Four man break slips clear on tough finishing circuit
Vacansoleil DCM rider Wout Poels triumphed on today’s third stage of the Skoda Tour de Luxembourg, winning a three man sprint against RadioShack Nissan riders Jakob Fuglsang and Fränk Schleck. Fuglsang takes over the leader’s jersey from Jimmy Engoulvent.
“I have been feeling good all week and this is a fantastic result,” said Poels, who triumphed despite being away with the RadioShack Nissan duo and their team-mate Andreas Kloden.
The stage was aggressive from the very start. Jérôme Cousin attacked from the gun and four riders followed him, namely mountains leader Albert Timmer (Argos Shimano), Jens Debusschere (Lotto-Belisol), Staf Scheirlinckx (Accent Jobs-Willems Veranda’s) and Matthew Hayman (Team Sky). The five got a maximum lead of over 7 minutes but then Radioshack brought that back to a manageable three minutes. Meanwhile Timmer picked up enough points to secure his green mountain jersey until the end of the race tomorrow.

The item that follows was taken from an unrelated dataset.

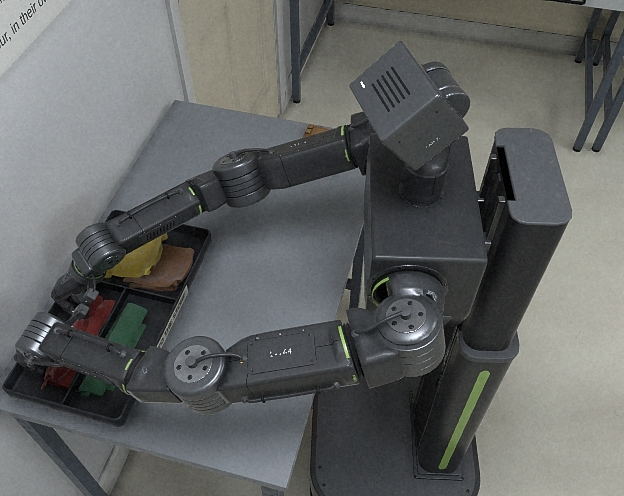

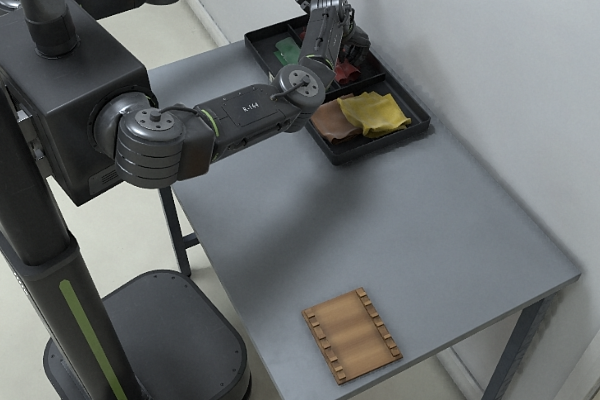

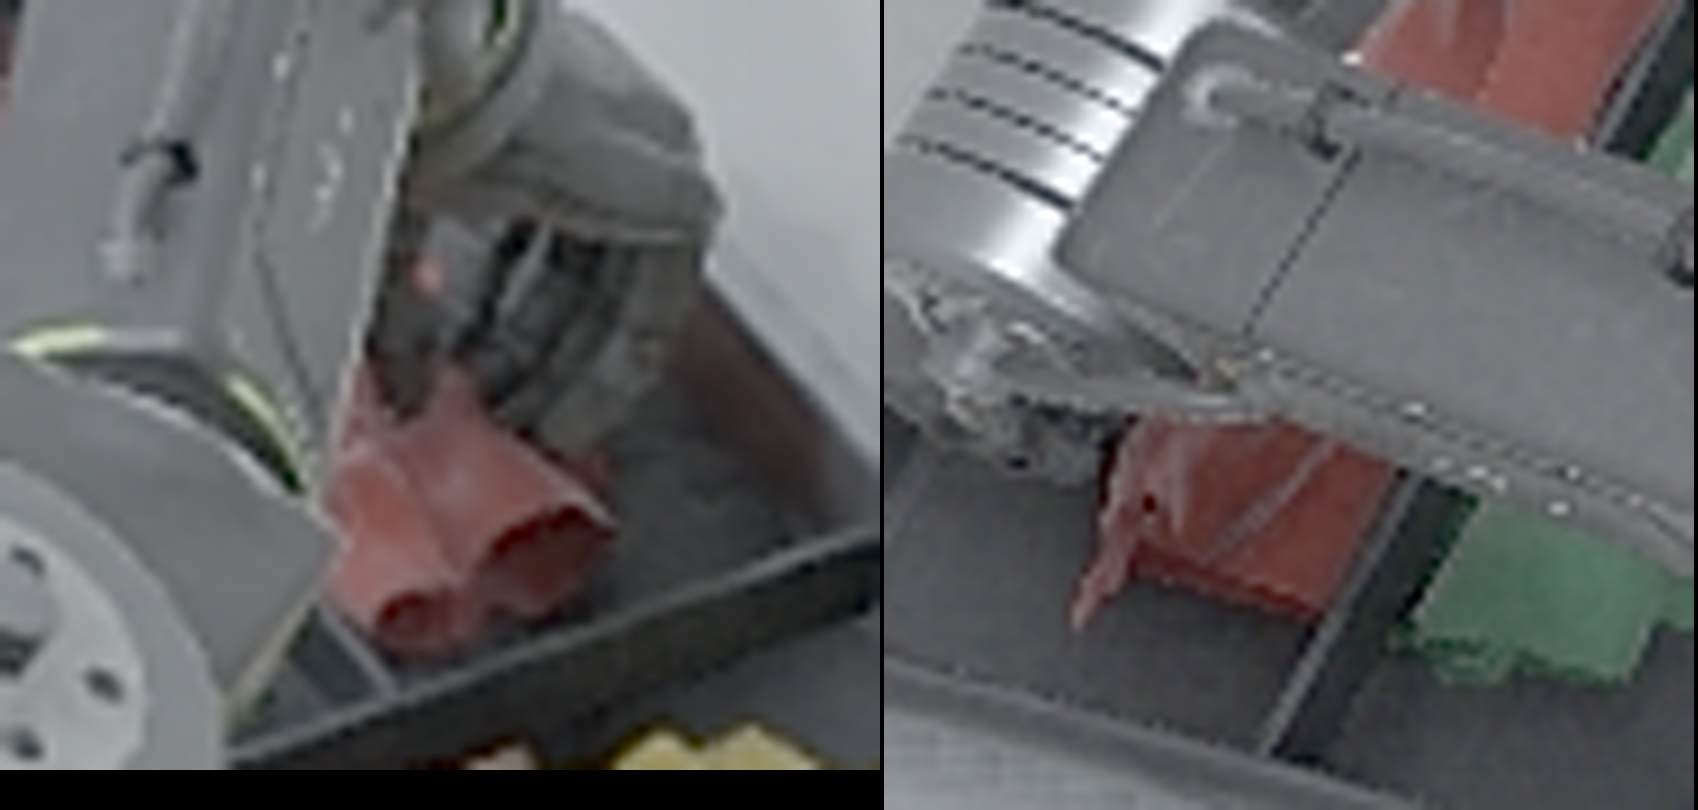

This hardest stage in the Tour of Luxembourg from Eschweiler to Differdange (205.4 km) finished with three local 9.5 kilometre loops including the Col de l’Europe. The 1.5 kilometre climb averaged 7.6% and proved to be decisive, as Poels explained afterwards. “Klöden attacked first and was followed by Fränk Schleck. I followed with Jakob Fuglsang,” he said. “I knew Fuglsang was two seconds ahead of me in the overall so I decided to go for a stage win. If I would have attacked against three of them I would have ended up with nothing and I knew I could beat them in the sprint.”
The result marks a successful return to competition for him. “I haven’t been racing since Liège-Bastogne-Liège. I had my wisdom teeth removed, trained with Lieuwe Westra in Spain and we did a recon of the Tour de France stages with part of the team. It’s good to be back racing.”
Jakob Fuglsang did what team manager Kim Andersen asked of his riders: go for the overall. “The guys worked so hard all day. Every time Laurent Didier, Jens Voigt or Linus Gerdemann increased the tempo on the climbs they rode so hard that only 50 riders remained in the peloton. That’s what the plan was, this morning.” the Danish rider said. “Then we saved Maxime Monfort and Grégory Rast for the local laps.
“On the Col de l’Europe Kloedi went with Fränk, and Wout Poels jumped after them just after the top. My job for the day was to stay with him because we knew he was dangerous. The most important was the overall. I tried on the last climb on Col de l’Europe to get rid of Poels but it didn’t work. Fränk pulled hard for the finish but unfortunately I couldn’t beat Poels in the sprint.”
The Skoda Tour de Luxembourg finishes on Sunday with a 153.5 kilometre long stage to the capital.